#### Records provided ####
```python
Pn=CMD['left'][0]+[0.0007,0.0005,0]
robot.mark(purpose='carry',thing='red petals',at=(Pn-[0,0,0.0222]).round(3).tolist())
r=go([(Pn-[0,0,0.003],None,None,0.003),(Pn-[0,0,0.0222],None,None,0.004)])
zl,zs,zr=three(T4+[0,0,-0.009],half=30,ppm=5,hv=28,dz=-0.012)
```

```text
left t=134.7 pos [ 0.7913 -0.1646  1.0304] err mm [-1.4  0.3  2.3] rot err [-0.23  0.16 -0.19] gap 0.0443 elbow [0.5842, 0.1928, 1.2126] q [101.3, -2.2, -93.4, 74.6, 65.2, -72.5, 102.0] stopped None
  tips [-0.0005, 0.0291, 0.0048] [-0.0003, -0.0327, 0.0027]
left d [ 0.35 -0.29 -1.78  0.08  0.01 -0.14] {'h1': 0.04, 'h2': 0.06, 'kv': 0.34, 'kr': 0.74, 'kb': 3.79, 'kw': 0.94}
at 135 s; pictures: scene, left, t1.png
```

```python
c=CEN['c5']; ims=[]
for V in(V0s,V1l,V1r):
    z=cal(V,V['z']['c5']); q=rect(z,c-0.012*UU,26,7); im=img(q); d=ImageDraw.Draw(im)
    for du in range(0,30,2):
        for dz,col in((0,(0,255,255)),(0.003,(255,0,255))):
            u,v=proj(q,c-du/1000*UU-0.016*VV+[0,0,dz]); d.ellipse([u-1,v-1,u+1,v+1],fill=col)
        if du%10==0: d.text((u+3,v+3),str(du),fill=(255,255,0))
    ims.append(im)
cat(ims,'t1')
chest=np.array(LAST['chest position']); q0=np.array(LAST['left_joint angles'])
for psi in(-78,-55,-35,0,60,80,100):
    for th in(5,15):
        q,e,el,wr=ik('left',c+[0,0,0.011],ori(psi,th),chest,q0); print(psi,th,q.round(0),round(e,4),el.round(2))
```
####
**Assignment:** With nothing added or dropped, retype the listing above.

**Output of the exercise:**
```python
Pn=CMD['left'][0]+[0.0007,0.0005,0]
robot.mark(purpose='carry',thing='red petals',at=(Pn-[0,0,0.0222]).round(3).tolist())
r=go([(Pn-[0,0,0.003],None,None,0.003),(Pn-[0,0,0.0222],None,None,0.004)])
zl,zs,zr=three(T4+[0,0,-0.009],half=30,ppm=5,hv=28,dz=-0.012)
```

```text
left t=134.7 pos [ 0.7913 -0.1646  1.0304] err mm [-1.4  0.3  2.3] rot err [-0.23  0.16 -0.19] gap 0.0443 elbow [0.5842, 0.1928, 1.2126] q [101.3, -2.2, -93.4, 74.6, 65.2, -72.5, 102.0] stopped None
  tips [-0.0005, 0.0291, 0.0048] [-0.0003, -0.0327, 0.0027]
left d [ 0.35 -0.29 -1.78  0.08  0.01 -0.14] {'h1': 0.04, 'h2': 0.06, 'kv': 0.34, 'kr': 0.74, 'kb': 3.79, 'kw': 0.94}
at 135 s; pictures: scene, left, t1.png
```

```python
c=CEN['c5']; ims=[]
for V in(V0s,V1l,V1r):
    z=cal(V,V['z']['c5']); q=rect(z,c-0.012*UU,26,7); im=img(q); d=ImageDraw.Draw(im)
    for du in range(0,30,2):
        for dz,col in((0,(0,255,255)),(0.003,(255,0,255))):
            u,v=proj(q,c-du/1000*UU-0.016*VV+[0,0,dz]); d.ellipse([u-1,v-1,u+1,v+1],fill=col)
        if du%10==0: d.text((u+3,v+3),str(du),fill=(255,255,0))
    ims.append(im)
cat(ims,'t1')
chest=np.array(LAST['chest position']); q0=np.array(LAST['left_joint angles'])
for psi in(-78,-55,-35,0,60,80,100):
    for th in(5,15):
        q,e,el,wr=ik('left',c+[0,0,0.011],ori(psi,th),chest,q0); print(psi,th,q.round(0),round(e,4),el.round(2))
```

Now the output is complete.